Partner Alfred Doolittle

Queer Places:
1308 Esplanade Ave, New Orleans, LA 70116

Stewart Perry Butler (August 21, 1930 - March 5, 2020) was a longtime New Orleans gay-rights activist. He was a resident of New Orleans since 1965. He was predeceased in 2008 by his soul mate of 35 years, Alfred Doolittle.

Born August 21, 1930 in Mobile, Alabama, the son of the late Bertha June Perry and Stewart Harrison Butler. Butler grew up in New Orleans and at the age of 12 moved to Carville, LA, where his father took a job at a leprosarium. Coming of age in a colony of Hansen’s disease patients gave Stewart a unique understanding of marginalized communities and helped shape an abiding compassion for the less fortunate. After a stint at Louisiana State University, Butler served in the army before moving to Alaska, where he finished his education and became involved in labor politics. He was elected to the Alaskan Territorial Senate, but Alaska’s admission to the union nullified his election before he could take office.

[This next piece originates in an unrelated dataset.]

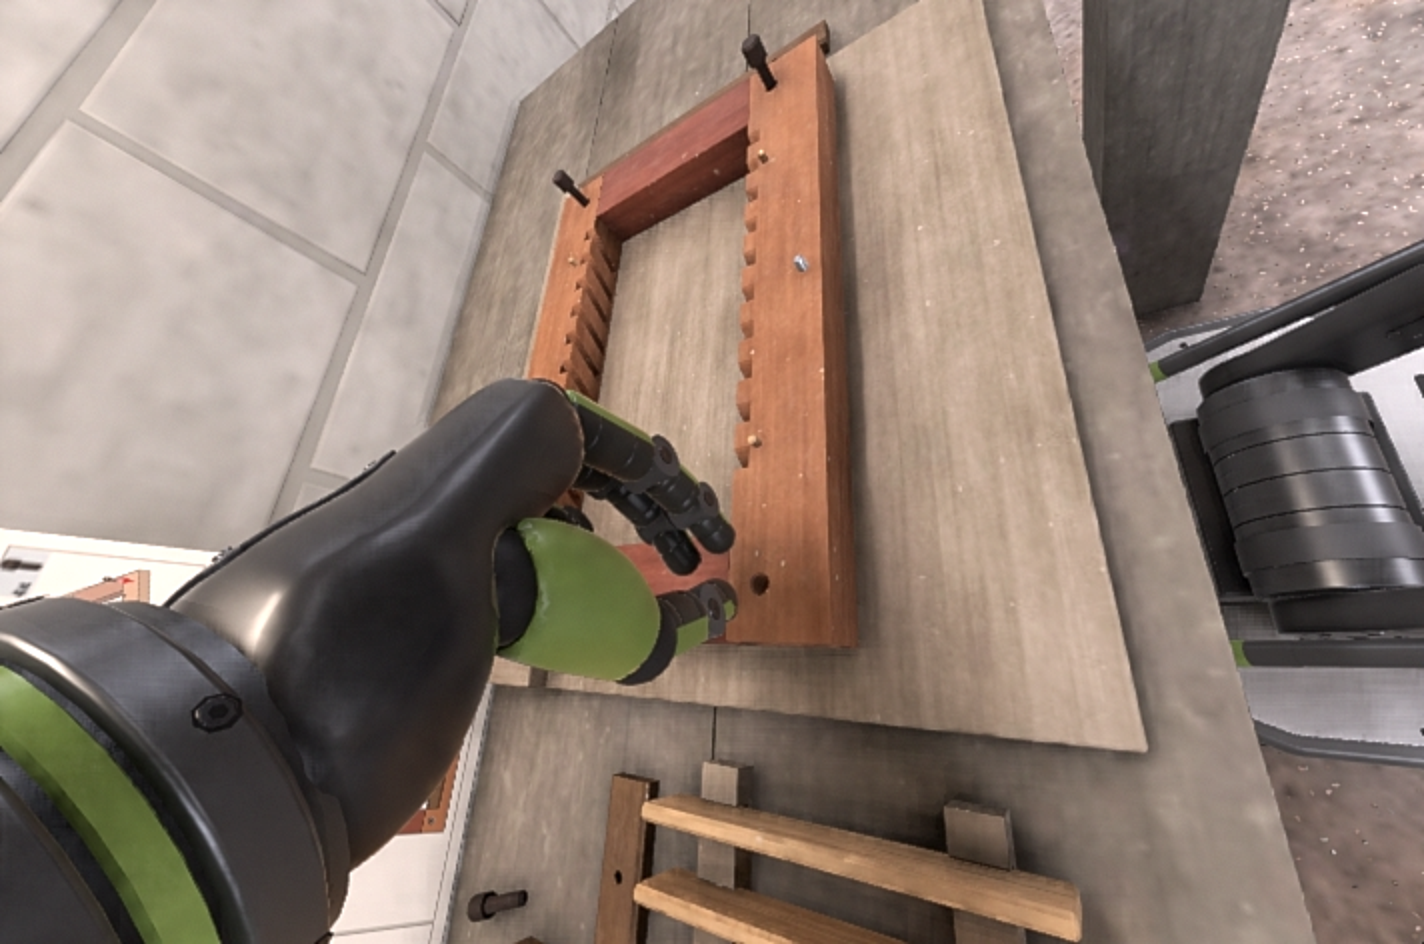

Upon returning to New Orleans in 1964, Stewart lived from pillar to post for a few years. From 1965 to 1968, he lived in a total of 12 different places, including five in the French Quarter, four along Esplanade Avenue. Several roommates came and went. During this time, he worked various odd jobs as a busboy, waiter and a draftsperson for three land surveyors.

Butler met Alfred Doolittle in 1973 during Carnival season. Stewart and a friend were bar-hopping in the French Quarter when they ran into Alfred, who had just arrived in town. At Café Lafitte in Exile, the venerable old watering hole located at the corner of Bourbon and Dumaine, Alfred whispered sweet obscene nothings in Stewart’s ear. Stewart was smitten. “He looked just like Prince Valiant,” Butler recalled. The two left Lafitte’s and made their way back to Stewart’s home. Alfred told him, “You’ll probably throw me out in the morning like the rest of them.” But Stewart didn’t throw him out. Alfred and Stewart remained together until Alfred’s death in 2008.


Alfred and Stewart, photo courtesy Ron Joullian


The Faerie Playhouse

Alfred hailed from a prominent San Francisco family. When Alfred was diagnosed with schizophrenia as a young man, his family put him in an institution. Alfred had other plans and escaped. He had always loved to travel. A few years earlier, in Paris, he lived briefly in the fabled Beat Hotel, where he met Allen Ginsberg, Peter Orlovsky, Brion Gysin, Ian Sommerville, Gregory Corso, Harold Norse and William S. Burroughs. He had an affair with Norse, who gifted Alfred with a few of his famous acid drawings. Alfred’s period as a global flaneur ended when he came to New Orleans and met Stewart.

A few months after connecting, Stewart and Alfred were at the Up Stairs Lounge at the corner of Iberville and Chartres streets the night an arsonist set fire to it. Butler was a regular at the bar and often took his dog, Jocko, to the Up Stairs. The dog, much to the delight of the other patrons, liked to drink vodka and milk out of a bowl. On the fateful night of the fire, Stewart and Alfred left the bar just minutes before flames erupted. A few doors down, at Wanda’s bar, Stewart and Alfred had not even settled in when they heard the sirens. The scene they encountered outside was horrific. Word of the fire had spread quickly, and a throng of people gathered in the streets as mayhem ensued. Years later, Stewart recalled that one of the most difficult things was going to work the next day and pretending to be unaware or unconcerned with the tragedy. Most workplaces at the time doubled as closets and while the demimonde of the French Quarter knew Stewart was gay, his boss and co-workers did not.

Surviving the fire that night was just one of a lifetime of remarkable moments in Stewart Butler’s life. Butler, with Alfred’s help, would go on to become one of the most consequential LGBT+ activists in New Orleans history. When Alfred inherited his fortune, Stewart retired and became a full-time activist. He joined the Gertrude Stein Society, which served as a forerunner of sorts to LAGPAC (Louisiana Lesbian and Gay Political Action Caucus). Butler was a charter member of LAGPAC and played a key role in the 1991 passage of a New Orleans City Council non-discrimination ordinance. LAGPAC was the first gay rights group in Louisiana and Stewart was at its heart.

From 1979 the Creole cottage of Butler and Doolittle, known as the Faerie Playhouse, was the site of many organizing meetings in the LGBT civil rights movement during the late XX Century and early XXI Century. The garden behind the home contains the cremains of many significant leaders in the struggle for equality, including Charlene Schneider, John Ognibene, Blanchard (Skip) Ward, and Cliff Howard, as well as artist John Burton Harter. The large wooden hearts that adorn the front of the house are said to be a tribute to his life partner, Alfred, who loved Valentine's Day and all that it meant.

Stewart Butler died on March 5, 2020.